What, for instance, makes a man a father? At first blush, I’m sure most people would assume that a man is a father if he provides genetic material to conceive a child. This simple rule serves to establish a foothold in our social structure for both child and parent, invoking a relationship based at least on the dependence of the child on the parent for wellness and growth. Fathers, as parents, are charged with providing the staples of physical survival as well as the environment and opportunities for a child to develop mentally and psychologically (and, if you prefer, spiritually).

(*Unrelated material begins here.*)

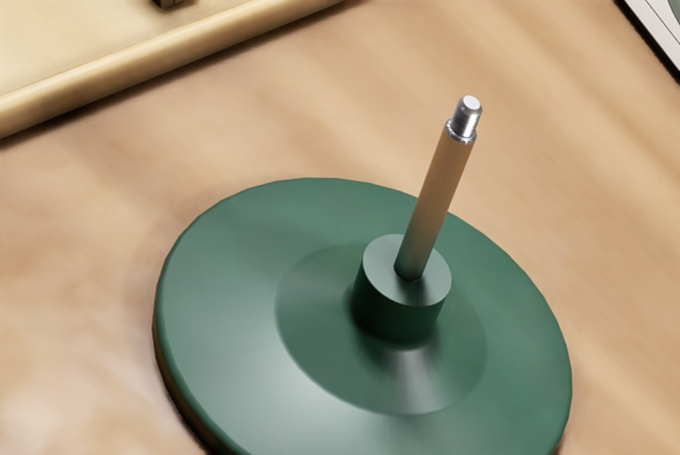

Yet the rule as such is incomplete. Take the case of a man who shoulders the burden voluntarily, rather than as a result of making a baby. This man can fully enjoy the burden and fruits of fatherhood only if at least one of two conditions is met: he is married to the child’s mother; or he legally adopts the child. These extend the rule of biological paternity well enough, I suppose, but there are still gaps between their real and presumed intended effects. The man who marries a woman and carries fatherhood of her children is at the mercy of his matrimony. If ever there comes a day when the matrimonial relationship doesn’t work anymore, he may find himself stripped of some or all of his fatherhood, notwithstanding however many years he spent taking care of and loving that child.
This is an understandable eventuality of the rules of paternity, and it’s hard to imagine how differently they might have come about. That doesn’t change the fact that no matter that I have cared for and loved my four children over the last eight years, I have to face the possibility that I won’t keep my right to provide that in the future for all of them since only the youngest is mine in the genetic sense. There are few things I can think of that scare me more than that. Sure, whatever happens, I’ll most likely be able to give something to them throughout their childhood; and once they reach adulthood these legal issues fall away. But that’s a lot of years to miss out on homework and first dates and scraped knees and triumphs and failures and all the things that make us in our youth. The letter, in this case, betrays the spirit.